As you can tell, I’m really looking forward to the Blogathon this year. I expect that those who participated the last couple years will be even better with wisdom learned from experience blogging as well as doing the Blogathon. And I can’t wait to see what new and creative topics new participants come up with for this year.

Will you be blogging in the Blogathon July 28th this year?


Lorelle VanFossen blogs about blogging and WordPress on and author of Blogging Tips, Tips Bloggers Won’t Tell You About Blogging.

View Comments (19)
  • I’ve just decided on which charity I’ll be working for. The CHARGE Syndrome Foundation: http://www.chargesyndrome.org/ . Unfortunately, they don’t accept online donations, so I emailed them to see if they could get that set up. I hope they will. I’m looking forward to blogging for a whole day straight.

    This will be the first time I’ve participated.

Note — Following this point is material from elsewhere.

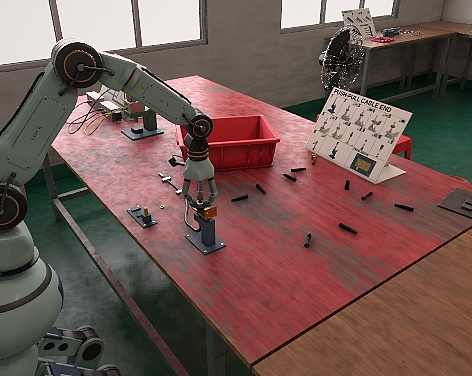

When I heard about Blogathon last Fall, I immediately put the date on my calendar, and miraculously, nothing else has come up to conflict.

  • I don’t see the word coffee mentioned anywhere in your tips for the 24 hours? Moderation is the key. One at the start and than some more in the last six hours. The voice of too many newsroom deadline marathon sessions.

  • Michael: That’s an odd named charity. I know nothing about them but it might be hard to sell, so do take a lot of care to make sure your readers know what you are blogging for and why to help encourage them to donate.

    Butler: Coffee was also not included on purpose as it is an artificial stimulant which also has bad side effects if used in this manner, much like sugar. If your body is accustomed to coffee, then it may work for you, but for those who do not imbibe but think it might help because they believe the myths, it can cause headaches, stomach upset, a false high, and too much time in the bathroom as it is also a diuretic. :D Which it is for those who do imbibe. The flushing out of fluids and using coffee as a replacement for water can make the user dehydrated, complicating their thinking as well as their body.

    Years ago we tried an experiment among a bunch of my fellow computer nuts in college on a 36 hour coding binge. A third drank coffee to help them stay awake through the marathon attached to their computers (spanking brand new Apples by the way – pre Mac), a third used sugary products, and the other (I was in) followed the instructions I gave in this article with no coffee. The other groups had headaches, and races to the bathroom, and admitted they had a horrid time with emotional ups and downs, but my group stayed cool and collected through the marathon and were sleepy but never to a point where it interfered with our abilities. When we finished, we were also the group that recovered the fastest.

    I heard another college team did the same thing the next year with the same results and that lesson stayed with me, though many, many sleepless nights, working or otherwise, so far in my life.

    We did this on a whim, so I’m sure it lacks empirical evidence, but it has served me.

  • This is a great initiative. I’m glad you brought this up here. Thanks, Lorelle.

    This year is impossible to participate, but next year, I’ll be there. :)

  • It’s an incredible experience for all involved at every level. One of the things that really energizes me for this particular event is that fact that for 24 hours, bloggers all over the world are blogging together at the same time. That’s a lot of blogging energy!

  • Oho, it’s not that easy to keep to 48 posts even with a plan in mind (or at least with the amount of plan I had in mind). For some reason, the last 6 hours will always be plagued with severe bloggers block because it’s the last wall you have to get past before Blogathon ends. Coupled with a lack of sleep and a near burnout, alot of what we can come up with would turn into gibberish. I know mine did.

    At least the pictures made sense even if my words didn’t. :)

  • “Are you ready?”, you asked? Heck, yes! I even designed a couple of Blogathon logos to go with my Blogathon posts! LOL.

    Can’t wait *rubs palms*

  • great ideas! I don’t know if I will be able to accomplish the feat this year but one day for sure!! thanks for the tips!